With the Last of Kodak's Slide Projectors, a Family Tradition Slips Out of Focus
(The Washington Post | Nov. 25, 2004)
By Hank Stuever



The last of the Eastman Kodak slide projectors was manufactured in Upstate New York in October, and then no more, the company has announced, after nearly seven decades and 35 million projectors sold.

Next slide, please.

(Chuh-click-click.)

Oh .yes, the party. According to the Democrat & Chronicle newspaper, the remaining employees of the slide-projector division, along with some Kodak brass, gathered last Thursday night at a special farewell party in the George Eastman House in Rochester, and nice things were said about the venerable slide projector, and the Smithsonian Institution was given a few Carousels and Ektapros to keep for posterity, to remind us who we were, and how many slide shows we've sat through, in how many basements and classrooms and board (bored?) rooms.

(Chuh-click-click.)

A documentary filmmaker was there, too, from the Art Institute of Chicago, and she has been busily working on a movie about the history of slide projectors. If she does it right, the movie should be wonderfully boring and vividly colored and meanderingly, redundantly narrated, and the audience will be invited to periodically shout "Focus!" It should be five hours long, and shown only after pie. Halfway through, it should stop, and the audience will entertain themselves with shadow puppets while the projectionist softly curses and his co-projectionist (also his wife) insists the slides are in backward.
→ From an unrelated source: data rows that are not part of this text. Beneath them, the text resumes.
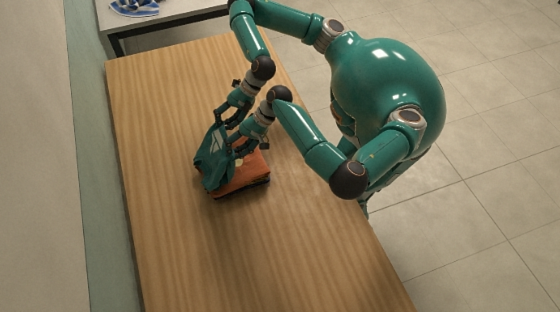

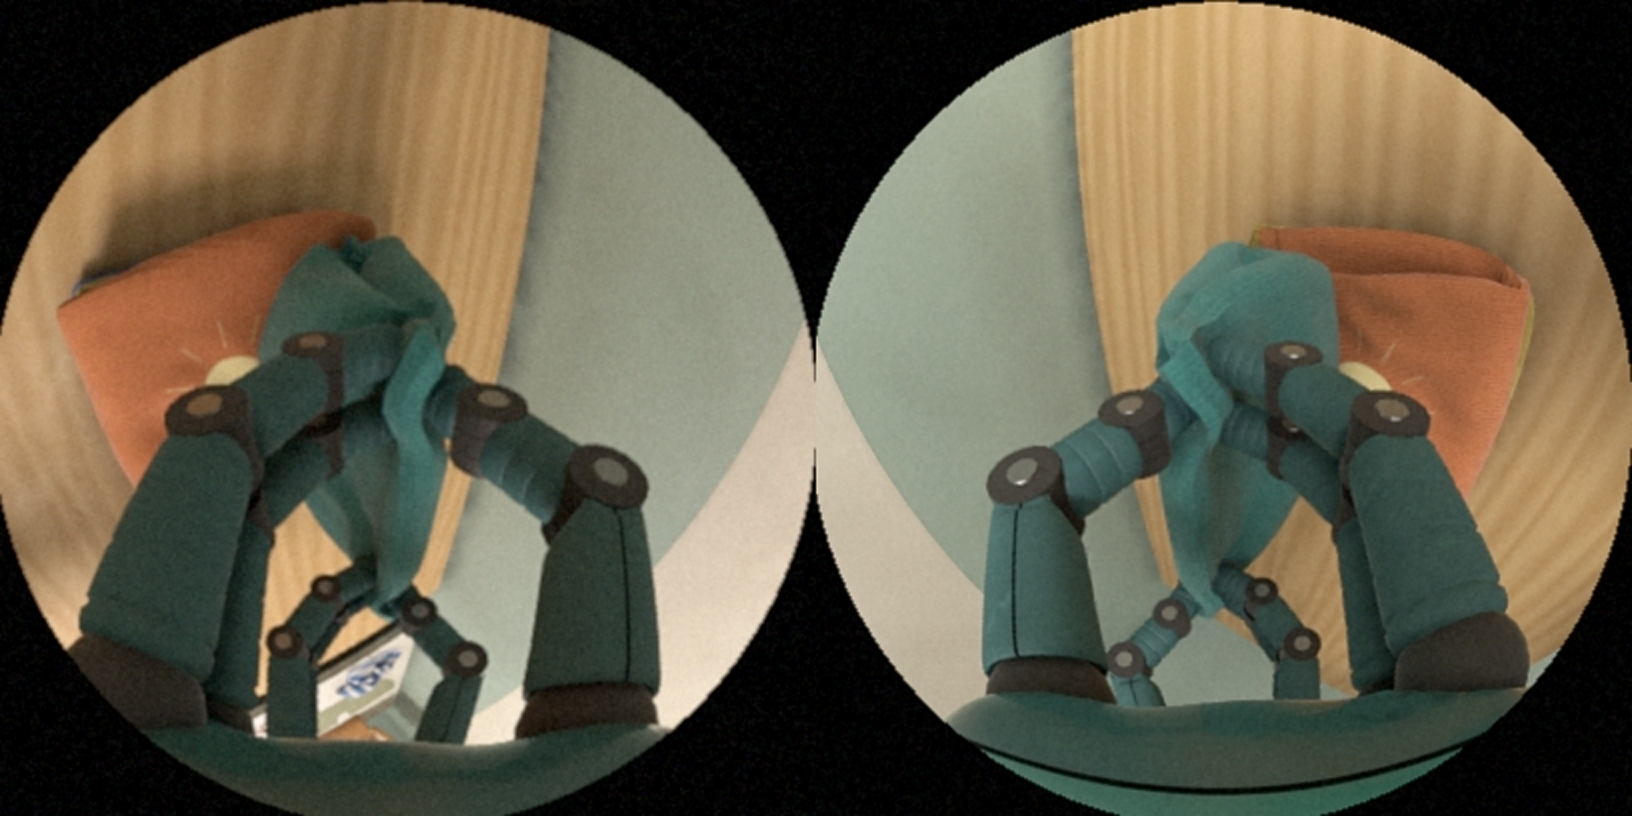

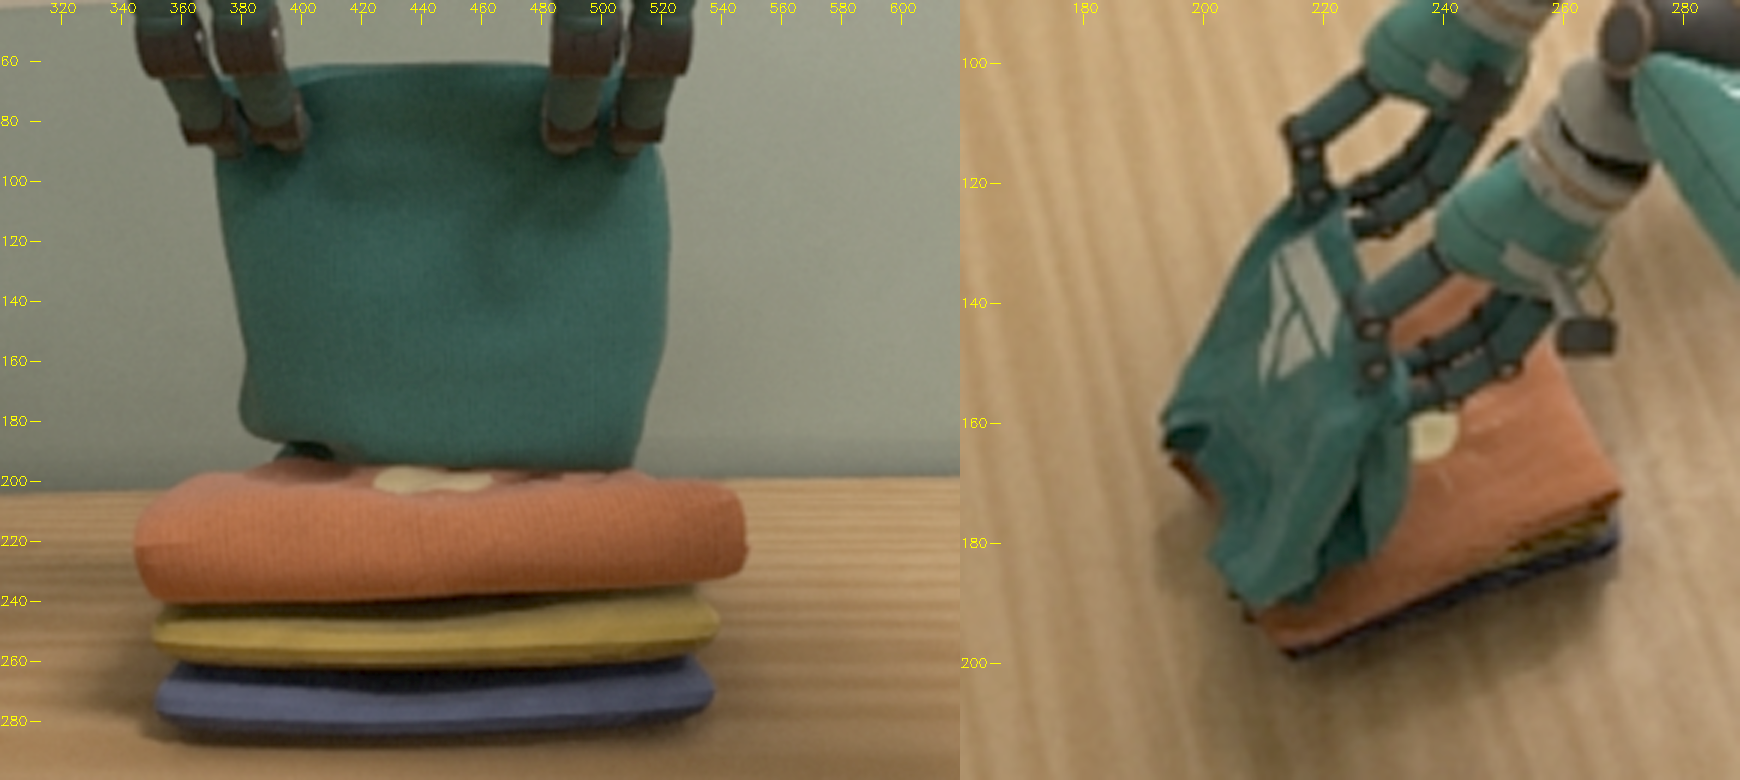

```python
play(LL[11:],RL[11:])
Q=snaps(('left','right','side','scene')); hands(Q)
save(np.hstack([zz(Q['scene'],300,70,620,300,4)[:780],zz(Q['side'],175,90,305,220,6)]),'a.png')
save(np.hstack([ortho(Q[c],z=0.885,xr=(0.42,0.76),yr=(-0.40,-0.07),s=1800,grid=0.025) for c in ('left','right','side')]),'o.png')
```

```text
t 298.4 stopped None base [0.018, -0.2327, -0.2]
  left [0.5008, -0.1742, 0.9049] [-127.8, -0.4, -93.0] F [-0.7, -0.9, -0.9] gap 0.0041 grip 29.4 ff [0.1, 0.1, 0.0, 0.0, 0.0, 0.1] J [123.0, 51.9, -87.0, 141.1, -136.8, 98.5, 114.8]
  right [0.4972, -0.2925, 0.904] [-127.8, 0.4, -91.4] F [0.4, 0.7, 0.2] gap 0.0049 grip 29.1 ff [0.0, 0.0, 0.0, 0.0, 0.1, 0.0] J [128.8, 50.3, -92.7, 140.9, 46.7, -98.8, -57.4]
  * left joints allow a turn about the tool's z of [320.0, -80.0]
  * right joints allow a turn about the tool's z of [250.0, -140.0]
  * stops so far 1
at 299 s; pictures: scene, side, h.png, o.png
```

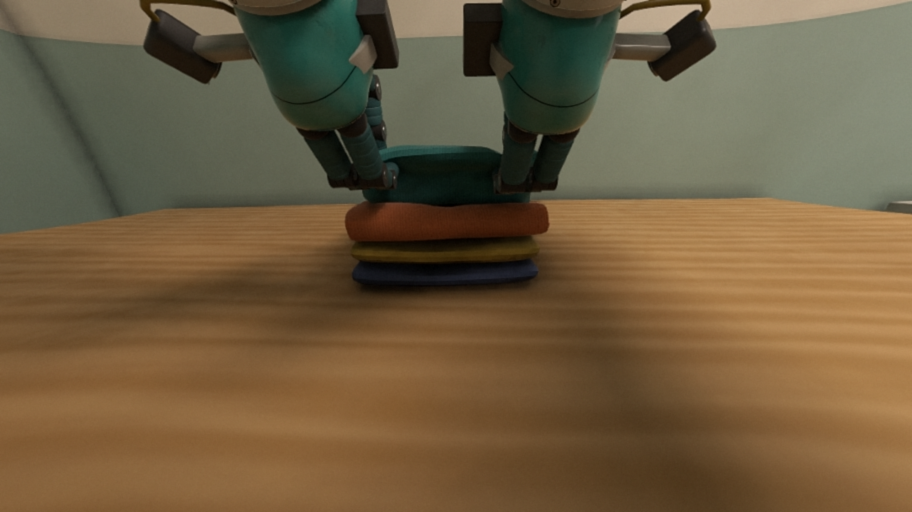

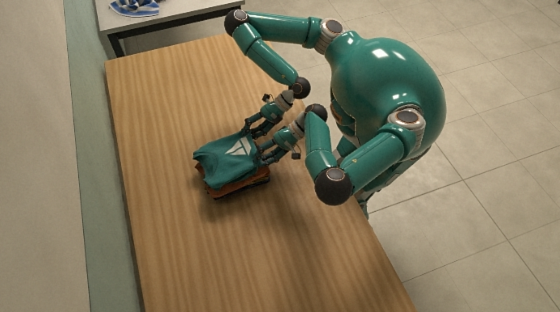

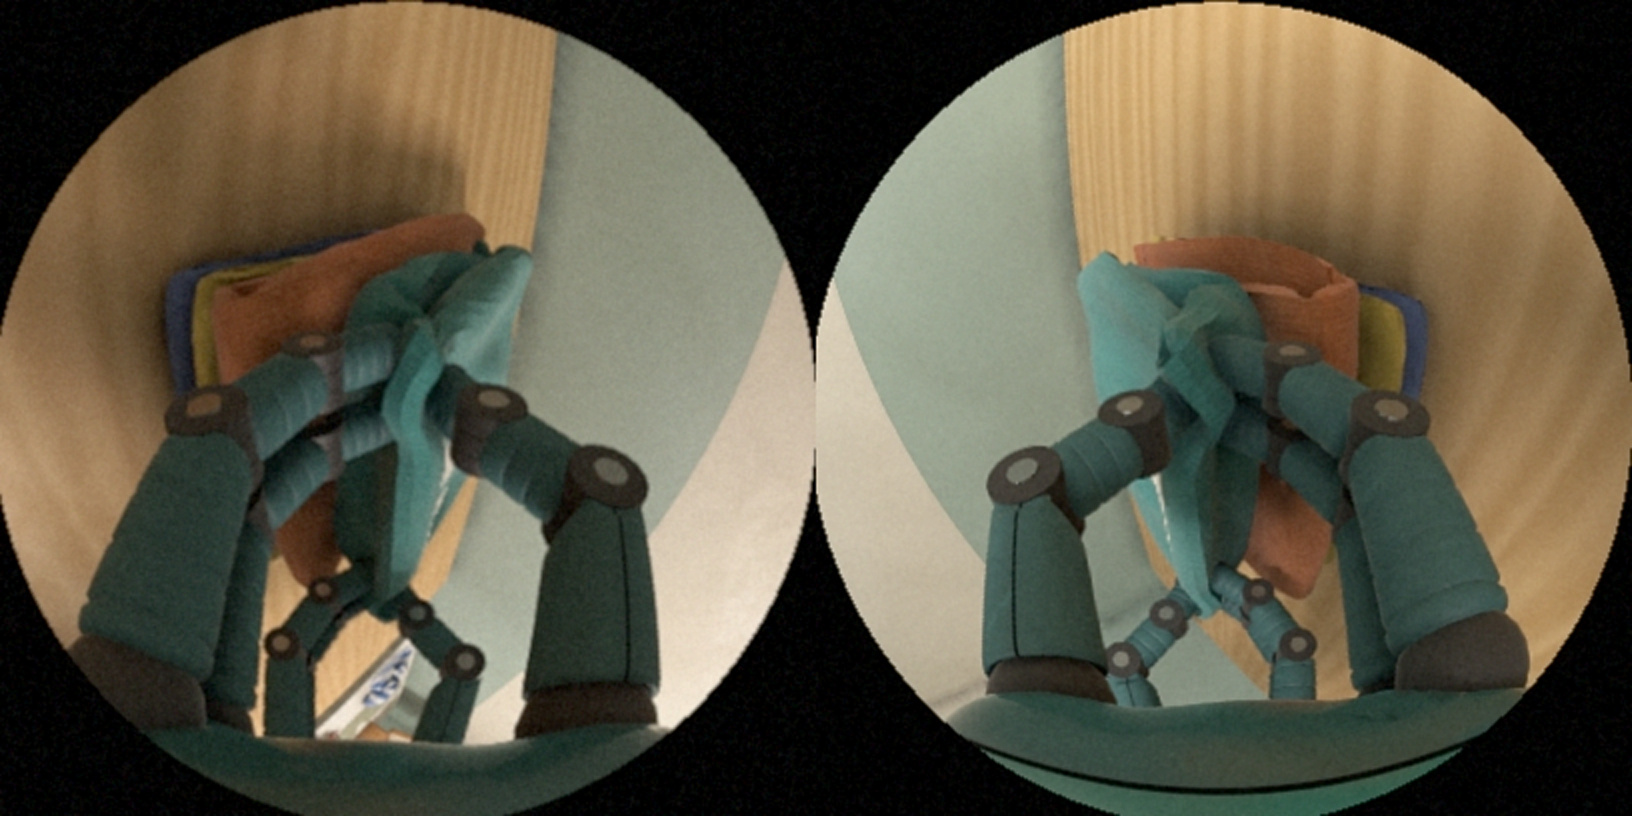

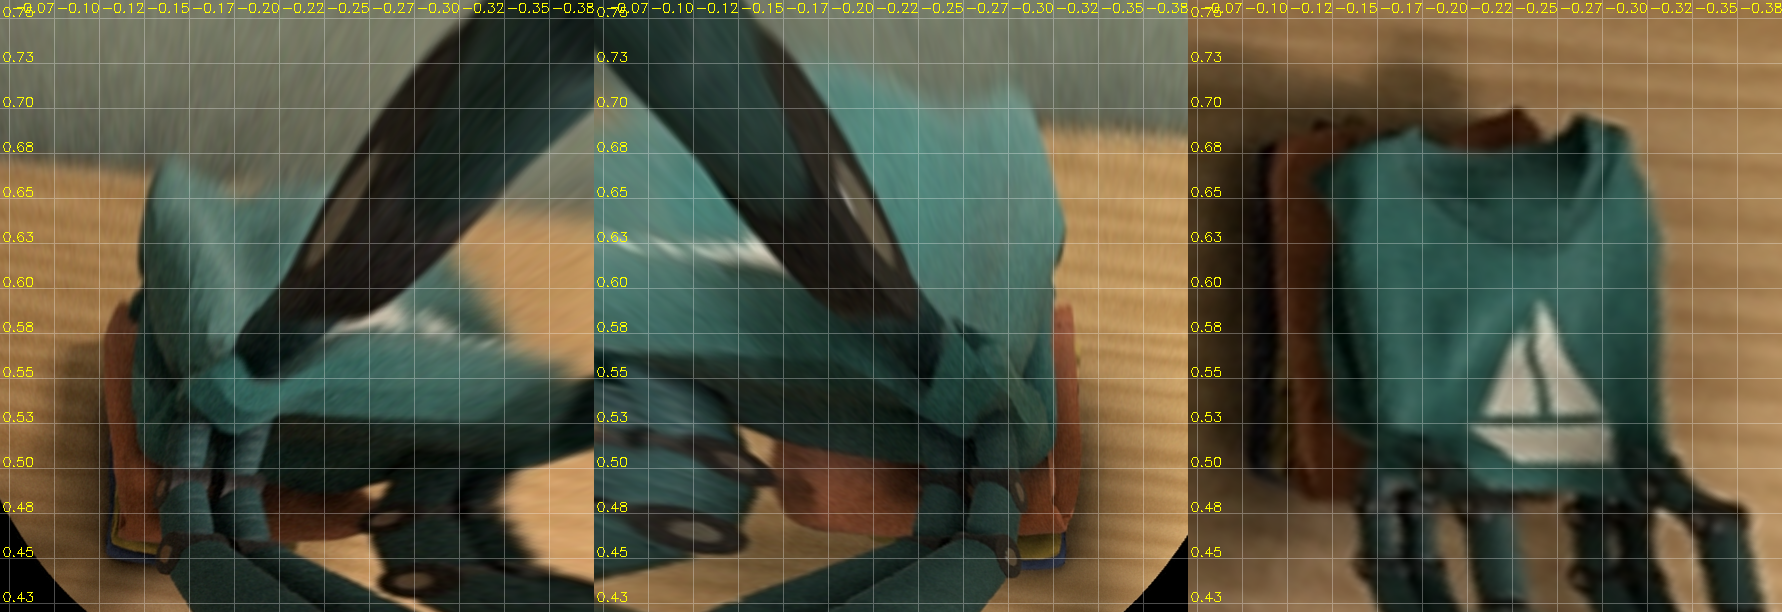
Lights out. There was always that curiously intimate sensation of demi-privacy in the crowded family room, when your father or uncle or neighbor flipped off the light switch in the den and we were all sitting there, aware and unaware of one another in the dark. "Let's see," he'd say, and lo, that blank frame of white light appeared on the screen or the wall.

In the beginning there was the universe and it was nothing but white light, and rounded at the edges of the frame.

(Chuh-click-click.)

Then we went to Pikes Peak, in 1981.

(Chuh-click-click.)

I mean, look at the aspen. They really were that color. Like nothing you've ever seen.

(Chuh-click-click.)

Then we evolved even further, a civilized people, who had all these slides that we never looked at, not really, not after the first time.

(Chuh-click-click.)

Digital cameras came along. People deleted the pictures where they thought they looked fat.

(Chuh-click-click.)

PowerPoint! The 21st century, the so-called future. The less said, the better. Decades from now, science will conclude that nobody ever learned anything from a PowerPoint presentation, that it was, in fact, actually worse for the brain than slide shows. That juries missed crucial evidence because of the prosecution's determination to use PowerPoint during closing arguments. That productivity in the American workplace, especially in middle management, hit an all-time low because of PowerPoint, and that employees forced to watch PowerPoint considered suicide at a rate previously unseen.

Next slide, please.

(Chuh-click-click.)

Grandma and Grandpa. They're both dead, now. And we had to decide whether to throw all their slides and carousels away, and so we opened the boxes and took the slides out one by one and held them up to the window to see what was on them, and here came the awful truth about slides . . .

Um, next slide, please.

Just hit the -- yes. There you go.

(Chuh-click-click.)

Here came the awful truth about slides: Too many mountains, too many trees, too many prairie dogs and never enough of your grandmother wearing cat-eye sunglasses, giving your grandfather that look she gave him when she thought he was being a precious fool. Too many hot-air balloons or Alaskan glaciers; not enough glum, pimply teenagers trying to look away from the camera. The lack of intimacy is what strikes you. The camera was always pointed at the most colorful thing, the most Kodachrome thing, the thing possessing what we all agree is natural beauty, but it was usually the wrong thing. Here is the turkey we ate in 1978, but why didn't anybody think to take a shot of whoever took out the trash that night?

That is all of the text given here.